Pastor Pat Bailey in front his church


Editor’s note: In his doctoral dissertation, Pastor Pat Bailey of Telluride’s Christ Presbyterian Church is claiming the need for a re-visioning of the Christian church’s theology and its understanding of mission, the need for a more natural, integrative theology and for an earth-focused, contextual approach to mission. To that end, Pat did an exhaustive review of contemporary thought in theology and mission and came up with his own, brilliant post-modern approach, which he calls “Inter-dwelling.”  This week Pat presents the project portion of his doctoral thesis, a retreat program called “Four Meditations in Nature.” The post is the last in the series based on the dissertation. Pastor Pat receives his Doctor of Ministry degree from San Francisco Theological Seminary on May 25, 2013. Sing “Glory Hallelujah.” And give Pat a pat on the back.

Pastor Pat Bailey in front his church

Pastor Pat Bailey

I am often surprised to find how narrowly people experience Nature, interpret Nature, and how little Nature influences their overall perspectives and stages of consciousness. While some clearly have peak experiences in Nature, few have a developed spiritual practice involving Nature in ways that help provide deeper and fuller life-integration and expansion of consciousness and wholeness.

Some view Nature as a gymnasium within which to strengthen the body while skiing, hiking, kayaking. Nature as a place for recreation — golf, jeep rides, fly-fishing. Again, peak experiences sometimes occur – but within a narrow perspective.

Some enjoy and are inspired by the beauty of Nature while maintaining a third-person perspective in their relationship to it. Others integrate limited entities, locations, or environs into their sense of self, but never consider the broader ethics of social-ecological interdependence.

A more integrated spiritual practice that expands awareness of one’s experience in the inter-dwelling of Nature and Spirit can help illuminate the spiritual aspect of every experience of life in all its dimensions.

The ideas discussed in the dissertation that most inform this project are:

•  Both Nature and Spirit as essential starting points for theology and mission (George Tinker, Mark Wallace, Kirsteen Kim).

•  The inter-dwelling of Nature and Spirit, each having their home in one another with human experiencing occurring intersubjectively within that inter-dwelling (my theological model for an integration of Nature and Spirit).

•  The call for a natural, contextual theology and for an earth-focused, contextual model for mission (my proposal for refocusing Christian theology and missiology).

•  The locating of world views and perspectives to enable a widening of perspectives and an expansion of consciousness (Ken Wilber).

•  A focus on spirituality and spiritual practice as a desire for and experience of life-integration and expansion of consciousness as an authentic and multidimensional person, living interdependently within the inter-dwelling of Nature and Spirit in ways that effect increased wholeness in the individual and in the world (my perspective of practical spirituality).

• The possibilities of intercommunication and shared experience between entities in Nature (in very different ways affirmed by Bergmann, Griffin, and Wallace).
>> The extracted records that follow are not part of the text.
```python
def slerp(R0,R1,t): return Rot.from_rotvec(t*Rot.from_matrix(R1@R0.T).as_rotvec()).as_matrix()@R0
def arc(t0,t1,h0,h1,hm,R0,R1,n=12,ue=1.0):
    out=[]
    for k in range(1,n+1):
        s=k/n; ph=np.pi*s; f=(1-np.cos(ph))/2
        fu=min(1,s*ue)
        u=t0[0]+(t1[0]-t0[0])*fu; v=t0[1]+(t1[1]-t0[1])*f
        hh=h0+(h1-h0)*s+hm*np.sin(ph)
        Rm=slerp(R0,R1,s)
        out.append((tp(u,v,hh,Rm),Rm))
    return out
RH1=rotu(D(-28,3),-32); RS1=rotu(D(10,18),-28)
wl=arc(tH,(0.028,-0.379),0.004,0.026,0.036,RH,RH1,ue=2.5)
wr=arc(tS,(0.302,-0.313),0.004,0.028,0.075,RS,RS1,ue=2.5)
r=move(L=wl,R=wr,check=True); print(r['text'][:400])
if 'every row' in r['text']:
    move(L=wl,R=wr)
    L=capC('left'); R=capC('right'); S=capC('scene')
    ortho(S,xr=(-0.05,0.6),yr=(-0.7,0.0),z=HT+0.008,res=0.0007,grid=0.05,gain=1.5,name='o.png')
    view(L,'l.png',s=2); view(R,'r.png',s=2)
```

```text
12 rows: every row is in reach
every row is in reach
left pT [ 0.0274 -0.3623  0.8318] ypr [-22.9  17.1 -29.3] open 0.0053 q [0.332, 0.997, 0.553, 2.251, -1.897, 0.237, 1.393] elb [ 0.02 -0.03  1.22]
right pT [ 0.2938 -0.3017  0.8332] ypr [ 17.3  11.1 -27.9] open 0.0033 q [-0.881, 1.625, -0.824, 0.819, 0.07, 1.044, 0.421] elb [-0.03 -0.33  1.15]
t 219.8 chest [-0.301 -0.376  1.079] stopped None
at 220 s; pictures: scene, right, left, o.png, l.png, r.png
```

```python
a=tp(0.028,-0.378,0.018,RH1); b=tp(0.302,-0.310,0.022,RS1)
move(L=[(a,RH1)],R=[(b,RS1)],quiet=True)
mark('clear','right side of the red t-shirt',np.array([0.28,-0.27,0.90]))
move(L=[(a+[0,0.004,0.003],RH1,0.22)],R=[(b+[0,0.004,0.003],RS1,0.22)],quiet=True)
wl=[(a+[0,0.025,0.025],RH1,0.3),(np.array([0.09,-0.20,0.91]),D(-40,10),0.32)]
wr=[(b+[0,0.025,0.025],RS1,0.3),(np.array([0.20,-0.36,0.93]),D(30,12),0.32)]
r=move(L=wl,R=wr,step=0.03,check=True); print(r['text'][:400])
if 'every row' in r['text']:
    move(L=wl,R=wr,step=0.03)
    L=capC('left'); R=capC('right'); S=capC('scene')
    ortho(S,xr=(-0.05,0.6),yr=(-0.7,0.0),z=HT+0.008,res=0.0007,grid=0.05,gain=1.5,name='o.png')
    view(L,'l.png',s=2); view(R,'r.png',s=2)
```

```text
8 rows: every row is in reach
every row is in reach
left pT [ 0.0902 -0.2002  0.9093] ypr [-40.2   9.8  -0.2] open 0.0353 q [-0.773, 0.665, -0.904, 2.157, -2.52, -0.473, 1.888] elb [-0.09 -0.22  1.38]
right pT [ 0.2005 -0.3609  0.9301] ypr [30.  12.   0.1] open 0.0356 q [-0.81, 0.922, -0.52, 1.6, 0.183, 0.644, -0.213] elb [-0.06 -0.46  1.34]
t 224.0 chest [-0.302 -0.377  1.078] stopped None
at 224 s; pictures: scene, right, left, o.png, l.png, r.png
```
•  The subjective turn with its emphasis on experience (Charles Taylor, David Tacey, Wade Clark Roof, Paul Heelas and Linda Woodhead).

•  Recognition of the dialogical and intersubjective nature of constructing truth in the late-modern era (Mark Wallace, Ken Wilber).

•  The urgent need in this age to affirm Nature and to find new ways of affirming our existence in and as Nature and the role that Christian thought and practice will play in addressing that need (George Tinker, Mark Wallace, Richard Louv).

•  The inadequacy and demise of metaphysics in post-modern thought and culture (Mark Wallace, Ken Wilber).

•  A vision of mission as promoting, resourcing, and celebrating holistic spiritualities of inter-dwelling within Nature and Spirit and providing accompanying community on the journey toward wholeness while upholding the integrity of the other, the plurality of perspectives and world views, and the rich spiritual tradition of the Christian movement (my model for mission at Christ Presbyterian Church).

These four meditations in Nature are designed to evoke an awareness of the inter-dwelling of Nature and Spirit and of our life experiences and perspectives within that inter-dwelling.

The exercise is in effect one meditation involving four multidimensional perspectives taken from the four quadrants of the Integral Operating System (It, Its, We, I) and applying states of consciousness to those quadrants.

I am trusting the evocative quality of Nature to pique awareness in all the quadrants of experience and through several states of consciousness. The meditations will not only provide experiences of their own, but also will be instructional in spiritual practice and development.

The meditations will take place over a two-day period.  Participants will arrive the afternoon before the first day and depart the afternoon of the second day. A camping environment and wilderness area are the preferred settings for the program.

The audience for the project includes teens, through adults with an interest in Nature and spirituality and who want to expand their experience of Nature and Spirit are perfect for the exercise.

The first iteration of Four Meditations in Nature was conducted in September 2012 at the High Camp Hut.  The next iteration will be June 2013.

Christ Church hopes to conduct the program about four times a year.